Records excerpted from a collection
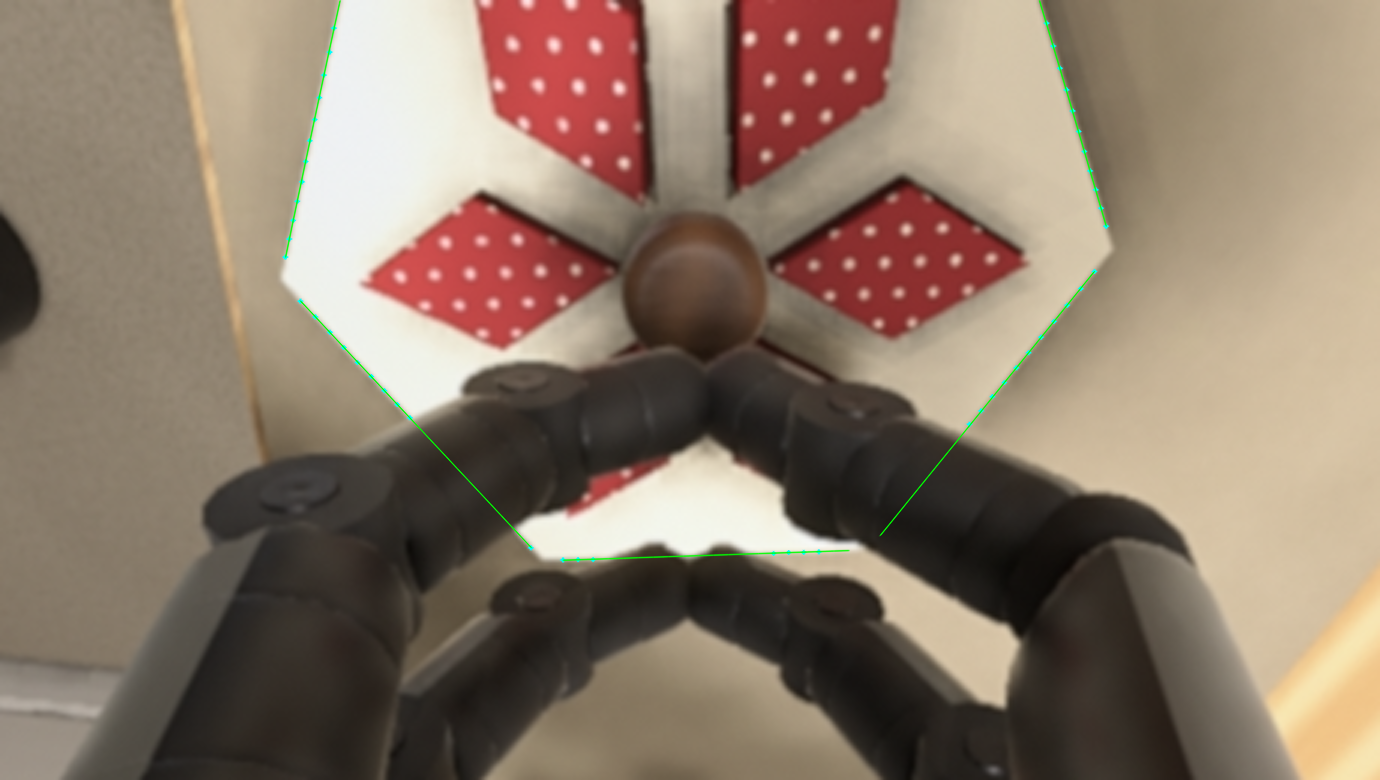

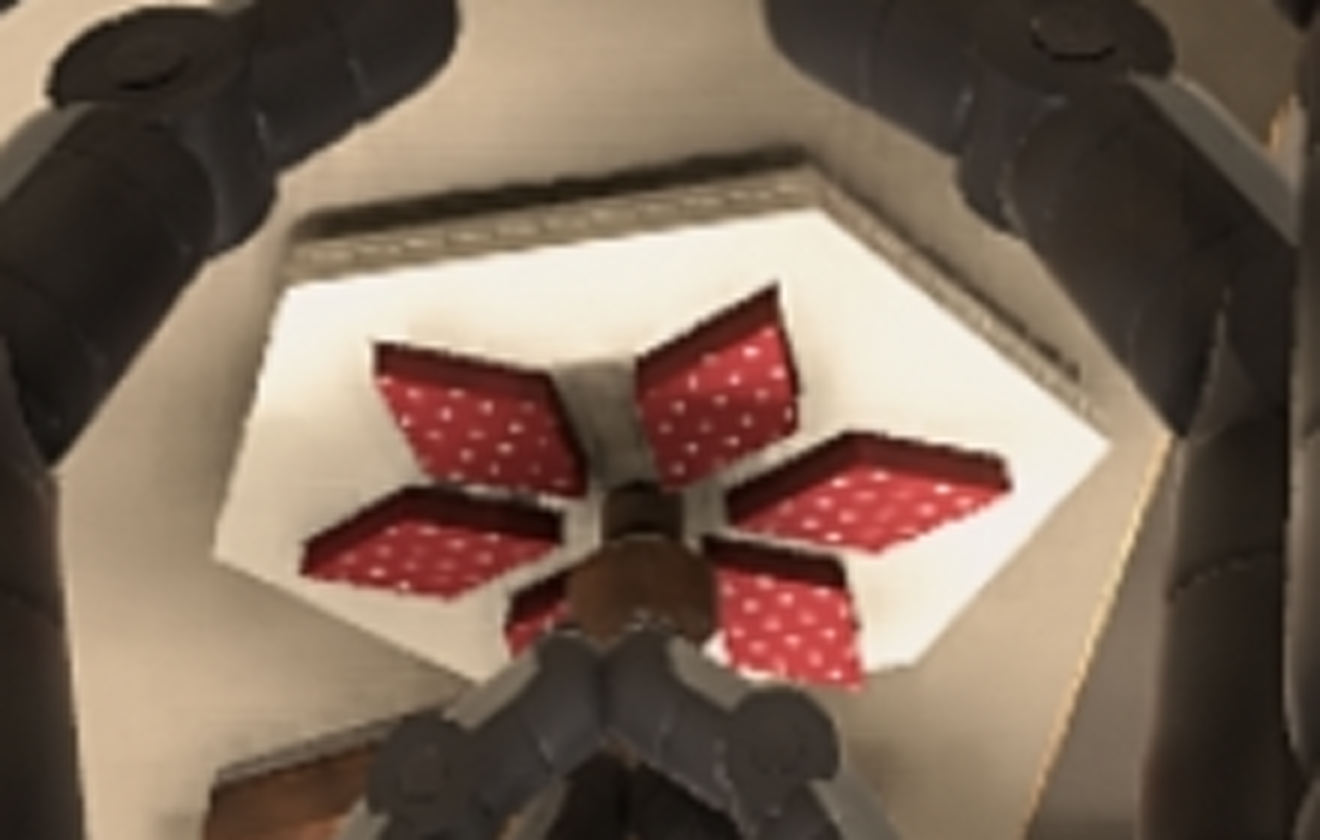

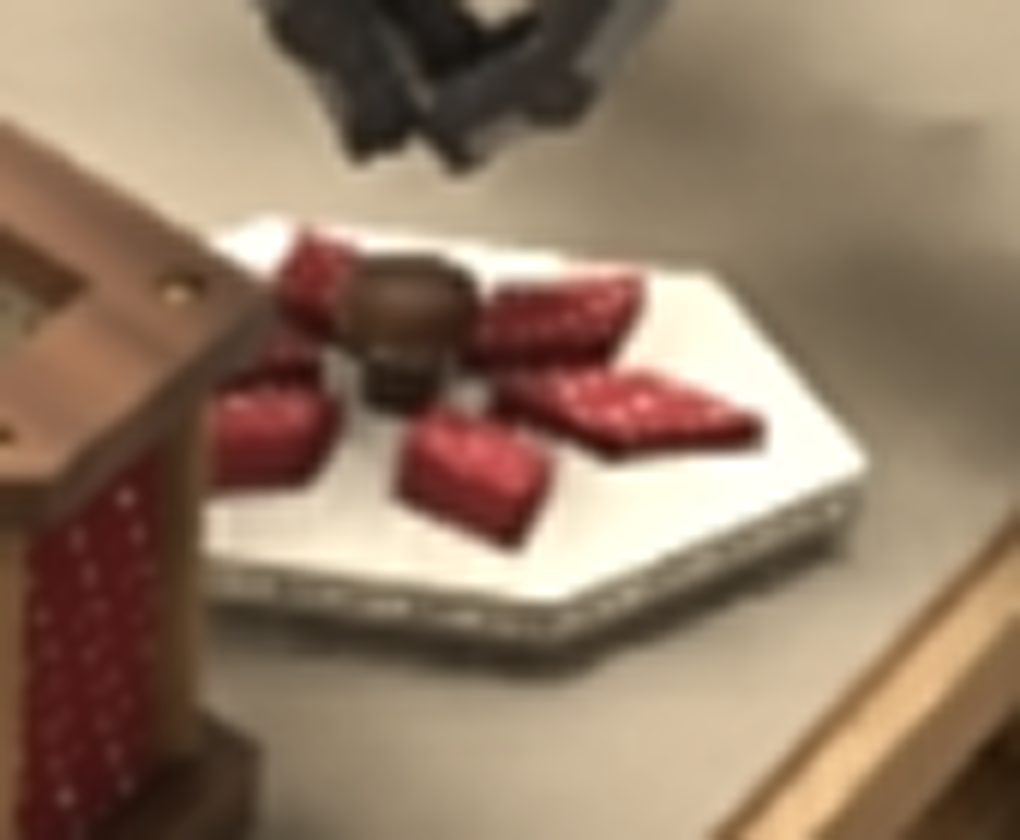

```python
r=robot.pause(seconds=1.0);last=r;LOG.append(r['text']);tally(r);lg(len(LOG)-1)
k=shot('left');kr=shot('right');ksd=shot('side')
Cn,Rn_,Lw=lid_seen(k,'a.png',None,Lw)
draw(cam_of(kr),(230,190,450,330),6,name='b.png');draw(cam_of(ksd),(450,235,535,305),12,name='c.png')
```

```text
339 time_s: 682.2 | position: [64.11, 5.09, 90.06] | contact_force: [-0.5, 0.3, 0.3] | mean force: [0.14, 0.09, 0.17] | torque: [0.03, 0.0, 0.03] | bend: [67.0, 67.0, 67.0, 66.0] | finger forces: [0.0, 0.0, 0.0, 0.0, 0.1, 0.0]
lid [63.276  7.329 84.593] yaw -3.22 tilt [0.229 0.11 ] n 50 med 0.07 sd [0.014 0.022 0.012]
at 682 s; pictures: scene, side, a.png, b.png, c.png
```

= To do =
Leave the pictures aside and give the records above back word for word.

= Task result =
```python
r=robot.pause(seconds=1.0);last=r;LOG.append(r['text']);tally(r);lg(len(LOG)-1)
k=shot('left');kr=shot('right');ksd=shot('side')
Cn,Rn_,Lw=lid_seen(k,'a.png',None,Lw)
draw(cam_of(kr),(230,190,450,330),6,name='b.png');draw(cam_of(ksd),(450,235,535,305),12,name='c.png')
```

```text
339 time_s: 682.2 | position: [64.11, 5.09, 90.06] | contact_force: [-0.5, 0.3, 0.3] | mean force: [0.14, 0.09, 0.17] | torque: [0.03, 0.0, 0.03] | bend: [67.0, 67.0, 67.0, 66.0] | finger forces: [0.0, 0.0, 0.0, 0.0, 0.1, 0.0]
lid [63.276  7.329 84.593] yaw -3.22 tilt [0.229 0.11 ] n 50 med 0.07 sd [0.014 0.022 0.012]
at 682 s; pictures: scene, side, a.png, b.png, c.png
```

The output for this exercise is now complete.